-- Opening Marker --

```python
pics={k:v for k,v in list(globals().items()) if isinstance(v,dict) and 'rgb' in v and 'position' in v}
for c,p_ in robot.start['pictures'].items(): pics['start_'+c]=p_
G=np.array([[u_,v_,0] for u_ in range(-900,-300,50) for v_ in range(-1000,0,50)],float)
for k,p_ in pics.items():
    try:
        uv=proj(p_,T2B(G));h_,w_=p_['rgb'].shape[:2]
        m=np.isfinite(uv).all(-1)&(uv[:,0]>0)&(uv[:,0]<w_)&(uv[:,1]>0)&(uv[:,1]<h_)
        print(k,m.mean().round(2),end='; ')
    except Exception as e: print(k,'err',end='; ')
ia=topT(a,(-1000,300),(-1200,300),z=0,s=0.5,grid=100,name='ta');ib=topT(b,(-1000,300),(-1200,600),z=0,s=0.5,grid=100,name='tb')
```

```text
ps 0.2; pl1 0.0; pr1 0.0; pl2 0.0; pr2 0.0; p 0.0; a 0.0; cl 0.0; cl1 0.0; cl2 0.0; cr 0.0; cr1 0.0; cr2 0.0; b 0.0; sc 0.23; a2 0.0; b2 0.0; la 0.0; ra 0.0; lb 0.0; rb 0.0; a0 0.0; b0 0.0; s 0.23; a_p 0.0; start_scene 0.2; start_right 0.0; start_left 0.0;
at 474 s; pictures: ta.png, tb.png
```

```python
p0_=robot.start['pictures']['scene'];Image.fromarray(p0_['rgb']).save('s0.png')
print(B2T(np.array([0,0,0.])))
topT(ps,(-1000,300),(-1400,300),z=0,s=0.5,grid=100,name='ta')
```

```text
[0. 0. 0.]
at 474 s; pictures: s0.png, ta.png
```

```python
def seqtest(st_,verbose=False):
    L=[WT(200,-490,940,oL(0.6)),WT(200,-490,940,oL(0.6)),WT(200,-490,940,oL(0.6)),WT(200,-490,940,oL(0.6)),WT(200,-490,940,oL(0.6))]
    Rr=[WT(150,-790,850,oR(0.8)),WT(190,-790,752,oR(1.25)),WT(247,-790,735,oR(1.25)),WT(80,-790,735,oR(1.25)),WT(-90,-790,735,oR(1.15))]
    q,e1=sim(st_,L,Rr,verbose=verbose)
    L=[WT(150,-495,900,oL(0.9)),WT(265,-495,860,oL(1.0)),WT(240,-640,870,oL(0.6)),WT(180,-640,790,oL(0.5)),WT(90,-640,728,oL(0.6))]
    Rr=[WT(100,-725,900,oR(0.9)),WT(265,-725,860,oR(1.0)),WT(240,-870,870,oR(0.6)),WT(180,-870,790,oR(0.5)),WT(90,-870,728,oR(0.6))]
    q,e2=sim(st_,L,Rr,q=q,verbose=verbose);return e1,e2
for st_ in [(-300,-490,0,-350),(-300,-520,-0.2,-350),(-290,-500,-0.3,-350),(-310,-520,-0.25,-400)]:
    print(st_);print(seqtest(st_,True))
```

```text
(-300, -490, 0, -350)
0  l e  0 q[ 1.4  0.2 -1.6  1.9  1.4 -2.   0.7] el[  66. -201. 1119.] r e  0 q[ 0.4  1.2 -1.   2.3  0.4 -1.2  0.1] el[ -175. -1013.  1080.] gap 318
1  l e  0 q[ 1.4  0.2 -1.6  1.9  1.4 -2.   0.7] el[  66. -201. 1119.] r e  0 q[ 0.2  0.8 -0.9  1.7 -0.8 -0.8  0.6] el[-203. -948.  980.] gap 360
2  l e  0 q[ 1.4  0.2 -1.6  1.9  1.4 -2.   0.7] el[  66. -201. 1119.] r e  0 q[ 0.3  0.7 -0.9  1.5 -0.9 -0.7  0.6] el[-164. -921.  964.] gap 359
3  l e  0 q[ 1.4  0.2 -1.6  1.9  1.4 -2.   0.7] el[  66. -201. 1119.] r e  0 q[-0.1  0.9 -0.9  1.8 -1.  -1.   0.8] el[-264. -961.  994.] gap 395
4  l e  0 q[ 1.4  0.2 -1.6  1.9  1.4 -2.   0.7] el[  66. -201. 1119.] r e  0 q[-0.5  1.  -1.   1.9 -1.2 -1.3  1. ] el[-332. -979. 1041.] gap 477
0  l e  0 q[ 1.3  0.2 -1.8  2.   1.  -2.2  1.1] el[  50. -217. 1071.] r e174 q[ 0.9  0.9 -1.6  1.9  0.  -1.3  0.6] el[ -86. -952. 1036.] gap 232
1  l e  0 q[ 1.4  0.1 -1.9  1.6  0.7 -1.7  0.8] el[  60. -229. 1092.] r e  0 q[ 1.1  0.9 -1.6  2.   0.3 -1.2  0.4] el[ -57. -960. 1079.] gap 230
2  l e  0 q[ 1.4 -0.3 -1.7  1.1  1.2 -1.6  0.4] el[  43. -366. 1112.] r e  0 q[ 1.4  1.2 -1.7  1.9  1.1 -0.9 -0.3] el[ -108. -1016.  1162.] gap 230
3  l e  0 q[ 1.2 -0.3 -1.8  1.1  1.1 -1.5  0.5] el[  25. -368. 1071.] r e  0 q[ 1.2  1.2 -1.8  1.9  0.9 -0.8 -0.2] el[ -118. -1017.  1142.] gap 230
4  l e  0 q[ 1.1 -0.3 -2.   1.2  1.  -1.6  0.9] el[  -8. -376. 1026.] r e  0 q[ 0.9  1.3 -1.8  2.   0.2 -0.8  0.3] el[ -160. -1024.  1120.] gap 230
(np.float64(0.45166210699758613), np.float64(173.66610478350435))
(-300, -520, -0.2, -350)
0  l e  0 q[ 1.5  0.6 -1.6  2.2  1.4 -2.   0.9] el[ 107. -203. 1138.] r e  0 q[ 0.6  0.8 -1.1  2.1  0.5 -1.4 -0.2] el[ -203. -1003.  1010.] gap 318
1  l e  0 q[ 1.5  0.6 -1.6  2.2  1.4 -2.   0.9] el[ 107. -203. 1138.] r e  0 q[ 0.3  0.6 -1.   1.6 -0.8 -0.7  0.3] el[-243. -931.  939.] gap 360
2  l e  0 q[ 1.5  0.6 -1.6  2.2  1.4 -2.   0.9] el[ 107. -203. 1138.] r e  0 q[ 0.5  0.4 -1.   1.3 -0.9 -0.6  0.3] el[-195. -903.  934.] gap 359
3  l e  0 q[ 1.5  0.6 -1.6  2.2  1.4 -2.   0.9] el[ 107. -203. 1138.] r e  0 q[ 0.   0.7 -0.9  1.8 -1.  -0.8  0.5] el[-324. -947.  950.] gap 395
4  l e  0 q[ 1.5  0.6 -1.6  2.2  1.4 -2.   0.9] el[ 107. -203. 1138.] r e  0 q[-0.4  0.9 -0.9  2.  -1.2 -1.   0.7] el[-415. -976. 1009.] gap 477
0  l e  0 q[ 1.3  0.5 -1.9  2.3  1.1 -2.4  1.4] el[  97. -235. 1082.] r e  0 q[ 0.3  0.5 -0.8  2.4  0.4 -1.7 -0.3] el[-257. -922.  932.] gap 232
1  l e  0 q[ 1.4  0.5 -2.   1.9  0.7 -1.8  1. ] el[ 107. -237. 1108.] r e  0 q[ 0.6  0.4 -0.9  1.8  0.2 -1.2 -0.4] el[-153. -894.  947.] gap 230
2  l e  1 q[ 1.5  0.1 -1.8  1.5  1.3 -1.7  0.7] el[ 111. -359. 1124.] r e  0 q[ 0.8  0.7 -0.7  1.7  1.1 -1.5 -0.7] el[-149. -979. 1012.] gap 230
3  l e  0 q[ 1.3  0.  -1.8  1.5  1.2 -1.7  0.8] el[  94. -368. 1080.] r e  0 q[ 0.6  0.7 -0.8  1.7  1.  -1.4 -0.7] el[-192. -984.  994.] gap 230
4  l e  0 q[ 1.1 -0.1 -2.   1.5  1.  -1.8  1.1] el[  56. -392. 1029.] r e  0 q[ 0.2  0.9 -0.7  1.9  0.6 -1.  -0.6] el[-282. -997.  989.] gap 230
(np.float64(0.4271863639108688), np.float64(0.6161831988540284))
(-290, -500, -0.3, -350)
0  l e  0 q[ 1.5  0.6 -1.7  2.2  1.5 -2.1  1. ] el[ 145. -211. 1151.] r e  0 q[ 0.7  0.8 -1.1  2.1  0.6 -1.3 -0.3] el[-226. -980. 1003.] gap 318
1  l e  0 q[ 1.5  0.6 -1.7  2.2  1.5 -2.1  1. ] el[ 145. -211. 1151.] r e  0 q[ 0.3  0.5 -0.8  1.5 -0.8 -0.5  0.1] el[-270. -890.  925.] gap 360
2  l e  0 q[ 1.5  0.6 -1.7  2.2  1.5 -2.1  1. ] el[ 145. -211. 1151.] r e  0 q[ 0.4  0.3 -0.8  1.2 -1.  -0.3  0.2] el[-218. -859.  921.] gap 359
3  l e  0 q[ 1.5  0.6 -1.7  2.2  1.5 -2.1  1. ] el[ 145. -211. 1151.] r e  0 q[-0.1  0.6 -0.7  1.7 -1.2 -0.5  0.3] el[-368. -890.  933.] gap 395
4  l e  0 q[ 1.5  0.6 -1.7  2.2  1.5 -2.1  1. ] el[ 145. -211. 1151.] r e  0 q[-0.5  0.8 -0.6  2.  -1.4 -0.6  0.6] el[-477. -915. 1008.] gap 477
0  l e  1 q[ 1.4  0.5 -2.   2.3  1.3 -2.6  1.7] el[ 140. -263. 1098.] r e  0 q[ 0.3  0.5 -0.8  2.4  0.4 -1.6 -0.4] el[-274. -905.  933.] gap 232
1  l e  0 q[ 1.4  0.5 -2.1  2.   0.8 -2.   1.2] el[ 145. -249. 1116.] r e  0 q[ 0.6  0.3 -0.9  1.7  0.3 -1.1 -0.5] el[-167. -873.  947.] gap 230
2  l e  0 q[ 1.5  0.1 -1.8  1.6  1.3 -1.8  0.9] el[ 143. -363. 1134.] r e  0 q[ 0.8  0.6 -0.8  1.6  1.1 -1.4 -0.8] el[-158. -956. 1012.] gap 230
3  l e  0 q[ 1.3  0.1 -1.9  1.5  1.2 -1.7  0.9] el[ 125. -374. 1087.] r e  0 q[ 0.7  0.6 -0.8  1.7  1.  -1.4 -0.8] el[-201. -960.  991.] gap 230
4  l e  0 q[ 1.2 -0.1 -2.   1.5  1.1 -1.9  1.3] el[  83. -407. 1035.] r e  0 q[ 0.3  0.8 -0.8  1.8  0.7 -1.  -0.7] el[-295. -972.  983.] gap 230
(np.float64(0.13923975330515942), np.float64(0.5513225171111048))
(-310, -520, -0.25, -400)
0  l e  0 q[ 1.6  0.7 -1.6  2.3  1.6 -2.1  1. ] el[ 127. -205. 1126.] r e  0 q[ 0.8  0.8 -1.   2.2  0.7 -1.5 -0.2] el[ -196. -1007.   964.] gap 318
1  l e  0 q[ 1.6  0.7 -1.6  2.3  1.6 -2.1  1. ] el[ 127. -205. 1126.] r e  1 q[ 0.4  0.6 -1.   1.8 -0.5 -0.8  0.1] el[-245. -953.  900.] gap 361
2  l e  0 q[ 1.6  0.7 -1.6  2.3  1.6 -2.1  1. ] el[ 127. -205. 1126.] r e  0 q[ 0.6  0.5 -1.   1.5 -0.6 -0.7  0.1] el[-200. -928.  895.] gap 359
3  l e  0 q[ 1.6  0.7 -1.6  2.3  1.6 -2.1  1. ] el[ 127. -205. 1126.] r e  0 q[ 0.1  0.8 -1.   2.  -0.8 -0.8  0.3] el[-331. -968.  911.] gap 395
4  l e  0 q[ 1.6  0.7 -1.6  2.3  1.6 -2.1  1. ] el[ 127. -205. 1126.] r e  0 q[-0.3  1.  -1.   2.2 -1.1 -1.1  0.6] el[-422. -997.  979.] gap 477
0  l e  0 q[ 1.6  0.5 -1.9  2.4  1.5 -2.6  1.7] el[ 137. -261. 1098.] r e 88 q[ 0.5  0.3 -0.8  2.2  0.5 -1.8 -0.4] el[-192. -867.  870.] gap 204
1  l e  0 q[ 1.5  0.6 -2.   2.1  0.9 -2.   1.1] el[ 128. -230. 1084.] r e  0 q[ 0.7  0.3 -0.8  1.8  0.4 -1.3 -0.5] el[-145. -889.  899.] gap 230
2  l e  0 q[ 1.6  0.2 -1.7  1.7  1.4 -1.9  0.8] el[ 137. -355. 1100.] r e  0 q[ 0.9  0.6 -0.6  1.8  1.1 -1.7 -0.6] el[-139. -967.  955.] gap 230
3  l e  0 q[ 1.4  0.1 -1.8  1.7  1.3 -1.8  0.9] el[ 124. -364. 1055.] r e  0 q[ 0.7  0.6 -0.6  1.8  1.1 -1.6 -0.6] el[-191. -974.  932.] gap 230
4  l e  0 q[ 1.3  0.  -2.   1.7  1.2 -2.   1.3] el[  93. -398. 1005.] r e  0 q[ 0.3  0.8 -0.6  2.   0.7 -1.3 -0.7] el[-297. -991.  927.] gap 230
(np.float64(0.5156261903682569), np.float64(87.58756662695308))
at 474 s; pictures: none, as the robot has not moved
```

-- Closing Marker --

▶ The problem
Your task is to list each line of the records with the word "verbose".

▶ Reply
def seqtest(st_,verbose=False):
    q,e1=sim(st_,L,Rr,verbose=verbose)
    q,e2=sim(st_,L,Rr,q=q,verbose=verbose);return e1,e2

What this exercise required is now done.